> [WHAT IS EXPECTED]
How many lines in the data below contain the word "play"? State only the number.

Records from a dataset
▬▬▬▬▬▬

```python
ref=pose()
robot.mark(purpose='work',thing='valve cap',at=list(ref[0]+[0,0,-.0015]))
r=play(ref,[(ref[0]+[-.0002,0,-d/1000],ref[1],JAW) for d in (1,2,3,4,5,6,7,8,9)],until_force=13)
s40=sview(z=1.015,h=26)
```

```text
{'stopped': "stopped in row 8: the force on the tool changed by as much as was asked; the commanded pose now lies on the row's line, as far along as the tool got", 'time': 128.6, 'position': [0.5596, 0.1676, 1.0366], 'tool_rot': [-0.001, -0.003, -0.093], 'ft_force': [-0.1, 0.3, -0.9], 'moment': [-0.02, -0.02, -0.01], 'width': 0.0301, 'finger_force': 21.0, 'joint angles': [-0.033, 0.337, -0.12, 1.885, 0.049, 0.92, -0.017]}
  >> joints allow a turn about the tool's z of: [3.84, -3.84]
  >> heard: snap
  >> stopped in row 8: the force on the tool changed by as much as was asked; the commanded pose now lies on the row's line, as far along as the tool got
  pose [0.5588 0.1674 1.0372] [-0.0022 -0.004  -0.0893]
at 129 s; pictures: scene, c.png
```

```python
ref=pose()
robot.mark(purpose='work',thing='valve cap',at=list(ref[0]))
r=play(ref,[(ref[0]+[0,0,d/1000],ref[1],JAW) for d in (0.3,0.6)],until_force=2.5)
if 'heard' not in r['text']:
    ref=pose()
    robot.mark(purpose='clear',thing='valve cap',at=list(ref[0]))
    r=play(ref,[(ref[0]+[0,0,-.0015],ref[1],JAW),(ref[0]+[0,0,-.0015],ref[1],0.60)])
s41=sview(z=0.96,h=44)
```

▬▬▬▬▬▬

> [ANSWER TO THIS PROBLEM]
3